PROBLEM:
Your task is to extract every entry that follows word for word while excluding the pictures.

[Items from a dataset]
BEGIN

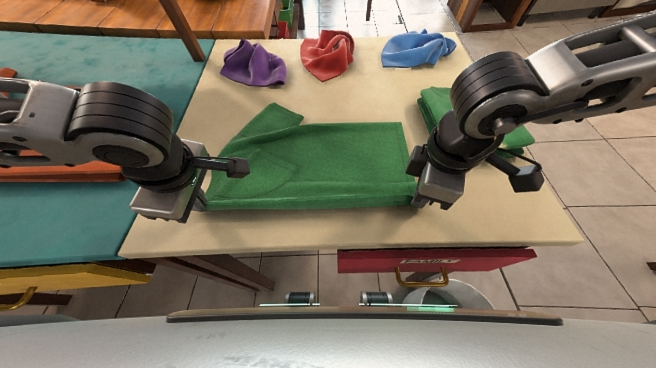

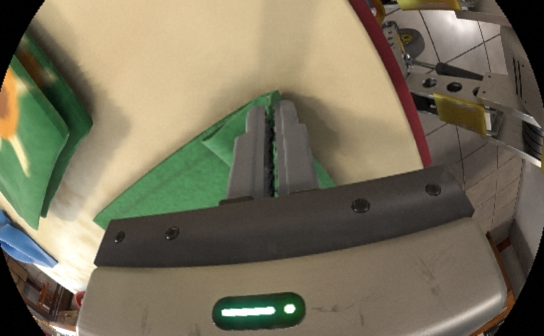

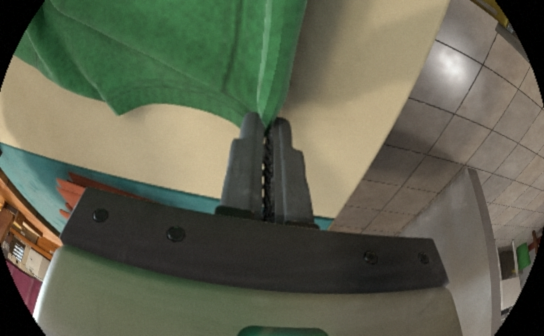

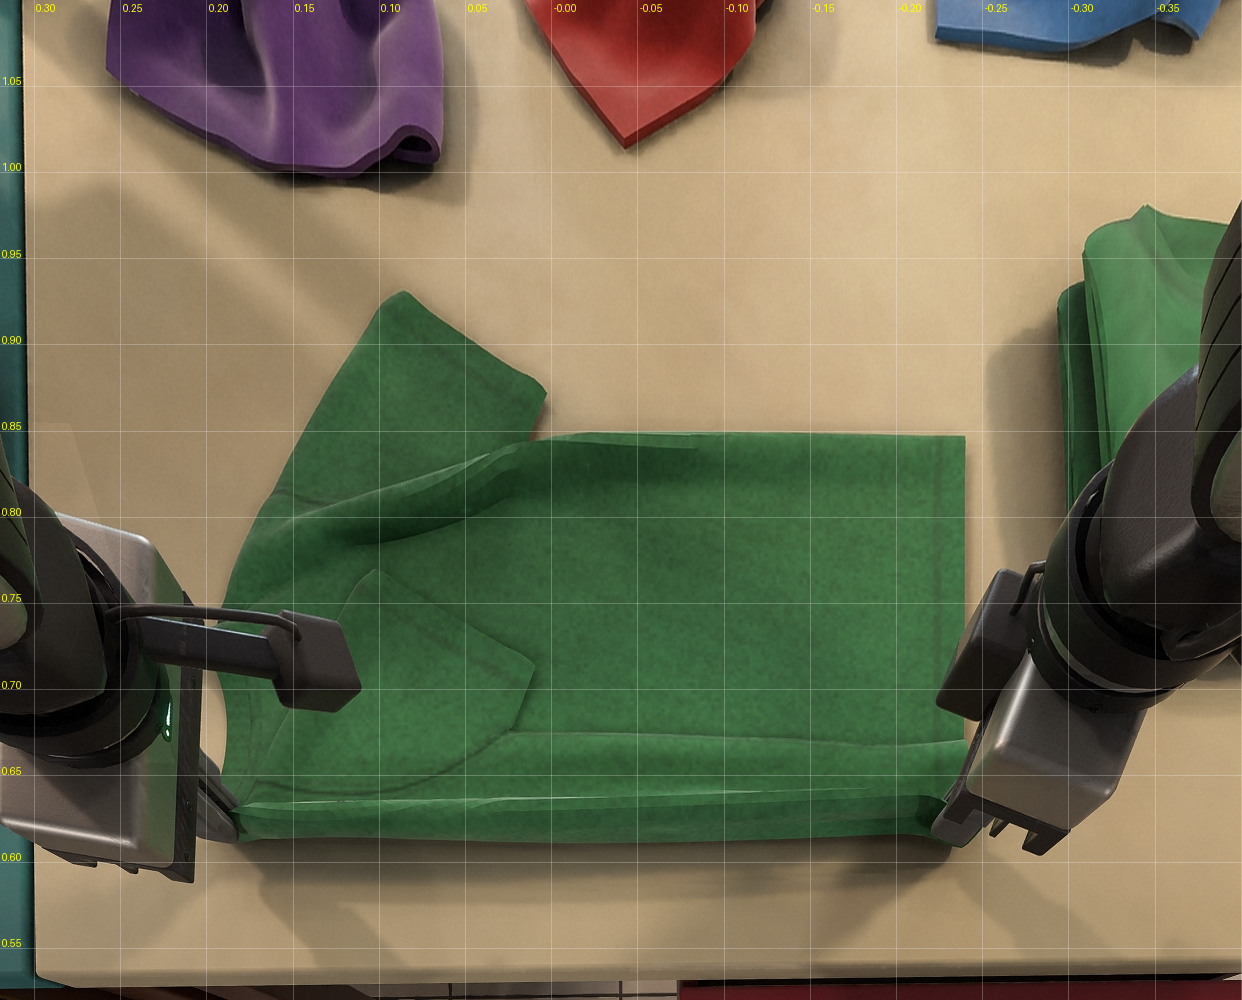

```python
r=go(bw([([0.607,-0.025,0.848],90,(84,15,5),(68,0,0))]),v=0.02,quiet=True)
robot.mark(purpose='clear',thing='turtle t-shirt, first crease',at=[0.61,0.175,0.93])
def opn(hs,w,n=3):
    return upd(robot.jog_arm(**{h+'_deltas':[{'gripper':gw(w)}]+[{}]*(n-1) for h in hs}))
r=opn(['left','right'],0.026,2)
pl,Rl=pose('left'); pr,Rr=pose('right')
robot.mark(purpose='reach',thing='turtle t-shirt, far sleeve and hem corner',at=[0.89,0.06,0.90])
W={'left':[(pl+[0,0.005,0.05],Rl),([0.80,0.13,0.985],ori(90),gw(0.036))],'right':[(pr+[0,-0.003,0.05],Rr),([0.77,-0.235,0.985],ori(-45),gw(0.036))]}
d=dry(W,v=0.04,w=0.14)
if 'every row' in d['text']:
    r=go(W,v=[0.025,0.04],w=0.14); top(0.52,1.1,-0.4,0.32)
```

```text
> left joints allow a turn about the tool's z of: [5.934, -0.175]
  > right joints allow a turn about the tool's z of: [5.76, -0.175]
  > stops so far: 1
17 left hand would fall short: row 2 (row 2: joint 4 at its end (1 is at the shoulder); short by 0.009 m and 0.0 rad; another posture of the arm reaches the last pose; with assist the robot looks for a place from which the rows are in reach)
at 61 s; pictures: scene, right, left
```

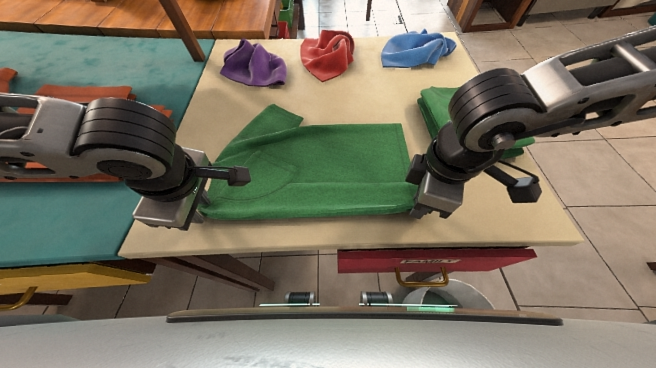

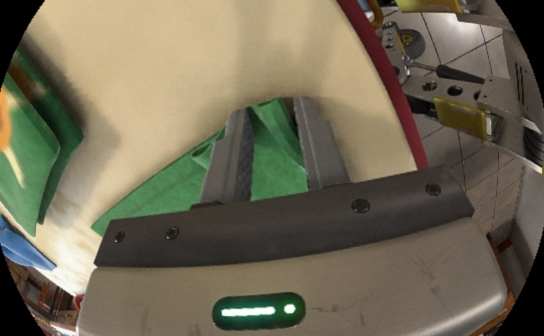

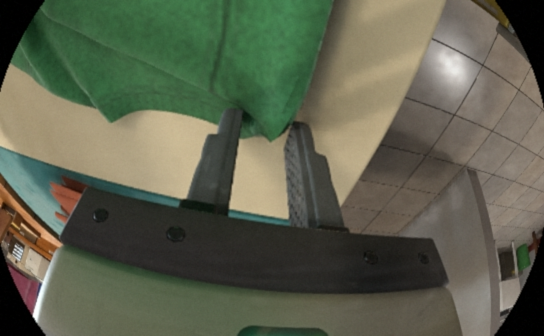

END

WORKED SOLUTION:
```python
r=go(bw([([0.607,-0.025,0.848],90,(84,15,5),(68,0,0))]),v=0.02,quiet=True)
robot.mark(purpose='clear',thing='turtle t-shirt, first crease',at=[0.61,0.175,0.93])
def opn(hs,w,n=3):
    return upd(robot.jog_arm(**{h+'_deltas':[{'gripper':gw(w)}]+[{}]*(n-1) for h in hs}))
r=opn(['left','right'],0.026,2)
pl,Rl=pose('left'); pr,Rr=pose('right')
robot.mark(purpose='reach',thing='turtle t-shirt, far sleeve and hem corner',at=[0.89,0.06,0.90])
W={'left':[(pl+[0,0.005,0.05],Rl),([0.80,0.13,0.985],ori(90),gw(0.036))],'right':[(pr+[0,-0.003,0.05],Rr),([0.77,-0.235,0.985],ori(-45),gw(0.036))]}
d=dry(W,v=0.04,w=0.14)
if 'every row' in d['text']:
    r=go(W,v=[0.025,0.04],w=0.14); top(0.52,1.1,-0.4,0.32)
```

```text
> left joints allow a turn about the tool's z of: [5.934, -0.175]
  > right joints allow a turn about the tool's z of: [5.76, -0.175]
  > stops so far: 1
17 left hand would fall short: row 2 (row 2: joint 4 at its end (1 is at the shoulder); short by 0.009 m and 0.0 rad; another posture of the arm reaches the last pose; with assist the robot looks for a place from which the rows are in reach)
at 61 s; pictures: scene, right, left
```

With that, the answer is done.